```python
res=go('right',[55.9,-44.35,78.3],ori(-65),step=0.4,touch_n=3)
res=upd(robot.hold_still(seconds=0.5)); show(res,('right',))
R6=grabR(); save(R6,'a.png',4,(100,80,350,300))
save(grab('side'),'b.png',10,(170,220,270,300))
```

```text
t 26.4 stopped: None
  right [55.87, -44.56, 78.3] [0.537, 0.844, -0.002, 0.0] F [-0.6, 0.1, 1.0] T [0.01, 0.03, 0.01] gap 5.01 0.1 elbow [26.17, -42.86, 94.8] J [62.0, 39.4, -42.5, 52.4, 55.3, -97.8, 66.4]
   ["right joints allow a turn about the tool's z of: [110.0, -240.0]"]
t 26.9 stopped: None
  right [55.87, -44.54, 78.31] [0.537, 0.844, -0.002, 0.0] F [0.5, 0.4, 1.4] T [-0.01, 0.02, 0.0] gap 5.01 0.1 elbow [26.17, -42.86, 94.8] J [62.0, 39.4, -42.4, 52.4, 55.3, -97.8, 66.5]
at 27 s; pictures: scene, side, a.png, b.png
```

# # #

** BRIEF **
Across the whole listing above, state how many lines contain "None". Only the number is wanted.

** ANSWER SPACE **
2